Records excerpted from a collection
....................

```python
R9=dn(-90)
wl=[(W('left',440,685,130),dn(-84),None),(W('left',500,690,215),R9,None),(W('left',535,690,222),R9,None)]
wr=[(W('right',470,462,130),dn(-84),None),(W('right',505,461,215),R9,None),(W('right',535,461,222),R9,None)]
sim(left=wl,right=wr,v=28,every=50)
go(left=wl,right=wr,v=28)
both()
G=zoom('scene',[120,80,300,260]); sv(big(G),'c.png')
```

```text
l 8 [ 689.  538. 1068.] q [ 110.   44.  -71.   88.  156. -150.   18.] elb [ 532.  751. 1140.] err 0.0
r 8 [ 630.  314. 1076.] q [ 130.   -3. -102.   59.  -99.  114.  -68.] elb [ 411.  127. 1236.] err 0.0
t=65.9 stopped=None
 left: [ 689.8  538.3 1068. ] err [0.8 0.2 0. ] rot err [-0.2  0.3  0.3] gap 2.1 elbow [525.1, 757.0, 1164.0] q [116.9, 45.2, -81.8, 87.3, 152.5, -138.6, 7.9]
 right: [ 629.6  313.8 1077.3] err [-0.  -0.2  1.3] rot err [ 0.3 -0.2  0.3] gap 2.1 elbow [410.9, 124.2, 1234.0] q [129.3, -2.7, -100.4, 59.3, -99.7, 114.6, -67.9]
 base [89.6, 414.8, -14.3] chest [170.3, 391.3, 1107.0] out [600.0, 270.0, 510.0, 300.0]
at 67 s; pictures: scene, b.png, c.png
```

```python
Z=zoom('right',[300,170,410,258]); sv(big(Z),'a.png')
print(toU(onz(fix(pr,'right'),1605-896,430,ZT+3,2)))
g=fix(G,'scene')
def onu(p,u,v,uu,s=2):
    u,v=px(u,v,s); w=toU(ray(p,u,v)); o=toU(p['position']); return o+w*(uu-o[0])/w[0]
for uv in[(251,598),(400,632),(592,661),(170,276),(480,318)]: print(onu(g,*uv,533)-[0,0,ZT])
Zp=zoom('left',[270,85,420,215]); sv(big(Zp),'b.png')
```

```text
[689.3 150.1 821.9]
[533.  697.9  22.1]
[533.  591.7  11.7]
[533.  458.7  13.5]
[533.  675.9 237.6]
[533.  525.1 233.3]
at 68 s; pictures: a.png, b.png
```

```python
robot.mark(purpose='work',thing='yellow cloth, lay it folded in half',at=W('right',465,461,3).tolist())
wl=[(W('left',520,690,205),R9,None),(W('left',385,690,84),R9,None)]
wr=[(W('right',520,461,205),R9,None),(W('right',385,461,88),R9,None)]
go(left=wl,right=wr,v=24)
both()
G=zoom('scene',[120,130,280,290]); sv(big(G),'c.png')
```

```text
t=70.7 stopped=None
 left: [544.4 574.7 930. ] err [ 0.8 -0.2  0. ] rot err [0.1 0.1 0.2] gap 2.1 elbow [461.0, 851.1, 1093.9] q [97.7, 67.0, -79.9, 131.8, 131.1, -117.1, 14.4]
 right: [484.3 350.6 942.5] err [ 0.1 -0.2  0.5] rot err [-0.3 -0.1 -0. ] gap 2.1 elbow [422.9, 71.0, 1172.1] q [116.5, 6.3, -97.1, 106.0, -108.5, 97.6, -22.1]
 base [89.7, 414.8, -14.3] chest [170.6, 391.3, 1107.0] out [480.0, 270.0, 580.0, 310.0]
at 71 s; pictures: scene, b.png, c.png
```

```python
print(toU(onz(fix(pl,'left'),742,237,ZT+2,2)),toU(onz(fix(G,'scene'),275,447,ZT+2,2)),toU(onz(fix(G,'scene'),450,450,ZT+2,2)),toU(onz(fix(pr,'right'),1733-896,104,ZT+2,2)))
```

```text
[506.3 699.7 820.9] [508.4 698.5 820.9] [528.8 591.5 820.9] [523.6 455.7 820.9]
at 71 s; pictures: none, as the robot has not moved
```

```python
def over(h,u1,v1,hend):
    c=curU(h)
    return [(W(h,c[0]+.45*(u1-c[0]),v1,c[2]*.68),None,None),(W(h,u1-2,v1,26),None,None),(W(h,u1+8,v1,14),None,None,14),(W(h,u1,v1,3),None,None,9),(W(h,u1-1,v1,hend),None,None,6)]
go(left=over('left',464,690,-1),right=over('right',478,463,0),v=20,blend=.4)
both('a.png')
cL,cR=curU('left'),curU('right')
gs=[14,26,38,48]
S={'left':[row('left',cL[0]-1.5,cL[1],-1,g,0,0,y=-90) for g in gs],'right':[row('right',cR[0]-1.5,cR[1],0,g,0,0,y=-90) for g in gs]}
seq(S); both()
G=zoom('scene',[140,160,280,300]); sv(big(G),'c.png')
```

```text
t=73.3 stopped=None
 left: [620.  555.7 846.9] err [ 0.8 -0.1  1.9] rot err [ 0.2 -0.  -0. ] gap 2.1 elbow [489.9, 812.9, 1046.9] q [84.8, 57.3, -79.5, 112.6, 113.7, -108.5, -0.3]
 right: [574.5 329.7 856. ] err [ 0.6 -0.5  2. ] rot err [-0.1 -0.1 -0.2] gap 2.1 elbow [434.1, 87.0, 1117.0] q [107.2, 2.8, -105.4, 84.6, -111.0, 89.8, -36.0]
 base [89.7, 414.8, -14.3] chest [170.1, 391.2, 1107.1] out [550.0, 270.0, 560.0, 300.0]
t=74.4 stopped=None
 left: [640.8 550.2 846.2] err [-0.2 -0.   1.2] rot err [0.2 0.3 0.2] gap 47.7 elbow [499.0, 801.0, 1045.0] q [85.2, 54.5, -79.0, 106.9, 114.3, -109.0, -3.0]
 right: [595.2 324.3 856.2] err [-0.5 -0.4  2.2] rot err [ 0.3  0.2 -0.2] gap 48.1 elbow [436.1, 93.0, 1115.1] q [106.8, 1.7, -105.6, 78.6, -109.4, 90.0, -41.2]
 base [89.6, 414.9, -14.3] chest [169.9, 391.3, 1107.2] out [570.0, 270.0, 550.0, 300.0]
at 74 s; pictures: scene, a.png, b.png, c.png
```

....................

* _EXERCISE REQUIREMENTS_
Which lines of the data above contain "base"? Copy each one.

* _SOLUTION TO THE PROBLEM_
 base [89.6, 414.8, -14.3] chest [170.3, 391.3, 1107.0] out [600.0, 270.0, 510.0, 300.0]
 base [89.7, 414.8, -14.3] chest [170.6, 391.3, 1107.0] out [480.0, 270.0, 580.0, 310.0]
 base [89.7, 414.8, -14.3] chest [170.1, 391.2, 1107.1] out [550.0, 270.0, 560.0, 300.0]
 base [89.6, 414.9, -14.3] chest [169.9, 391.3, 1107.2] out [570.0, 270.0, 550.0, 300.0]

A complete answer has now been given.